DOLLAR TRUMP THE FIRST

ROMA, 14 Maggio 2037

Buongiorno a tutti voi, cari Websudditi.

Apriamo questa diretta in WorldStreaming dalla Basilica di San Pietro in Roma, dove tra poco più di quaranta Cryptovaluti Dollar Trump sarà incoronato Imperatore d’Occidente, con il nome di  Supreme Dollar Trump the First, da Papa Micetto XIV.

Ricordiamo nell’attesa le tappe salienti che hanno portato al glorioso regno di Trump the First.

2026Conquista di Venezuela e Groenlandia.

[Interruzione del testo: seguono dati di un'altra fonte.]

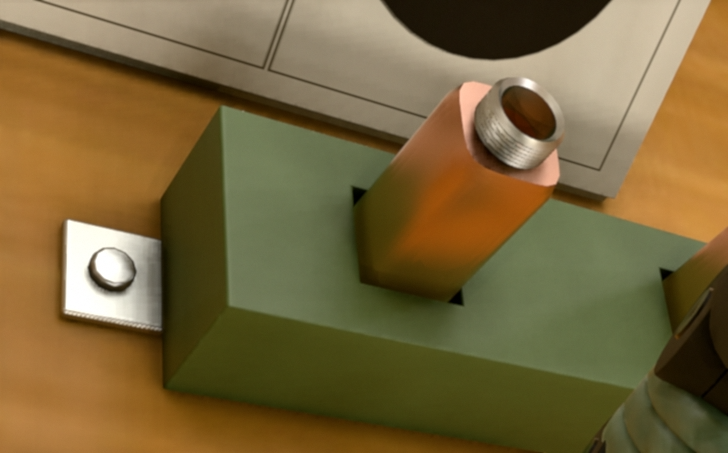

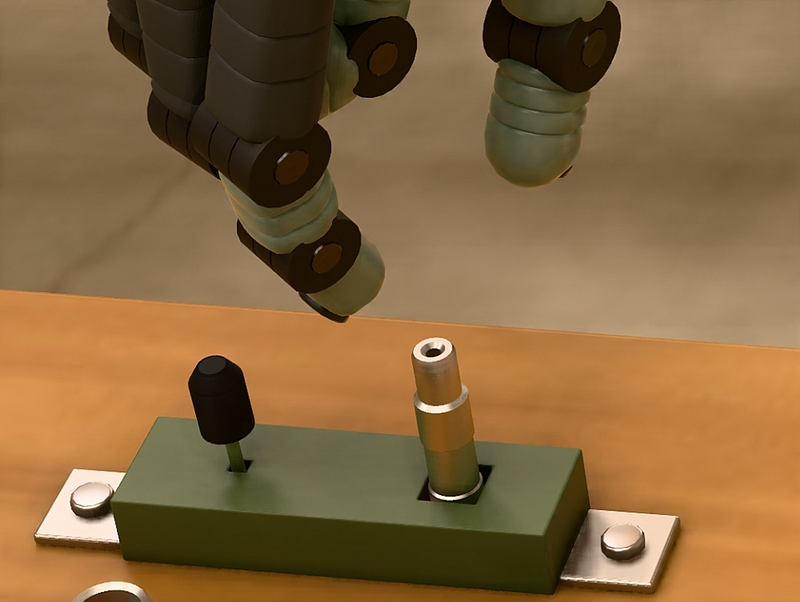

2028 – Innesto cibernetico della coscienza del Nostro Sommo Imperatore in un corpo artificiale, alimentato al dentifricio, grazie agli studi sul Transumanesimo del Nostro amatissimo King of Scientist, Elon Musk. Tale Innesto ha reso il Supremo Dollar Trump First immortale, degno cioé di regnare su tutta l’Umanità, donandogli anche un alito sempre fresco e profumato.

2029 – Nascita del Permanent Web Entertainment. Ogni uomo, donna e bambino del pianeta viene dotato di un collegamento neuronale diretto con la rete, dalla quale arrivano continui input all’obbedienza, alla Pace e allo Spritz con patatine al lime e pepe rosa.

2030 – Abolizione della Costituzione Americana, e nascita della Holy True Trumponarchy, che regna nel Sacro nome di Dio e del Dollaro su tutta la Nazione, ribatezzata per l’occasione American Kingdome. Emanazione della Nuova Carta d’Obbedienza che sancisce i doveri ineluttabili dei sudditi americani nei confronti del loro paese e di King Dollar Trump. Abolizione del Congresso, della Corte suprema e di tutte le Giurie federali, sostituite con l’Ordalia e il Guidrigildo longobardo per i reati minori. Reintroduzione della schiavitù per tutti i sudditi, ad eccezione di quelli dalla pelle bianca. Alle stelle il prezzo della candeggina che, come è noto, protegge anche dal Covid.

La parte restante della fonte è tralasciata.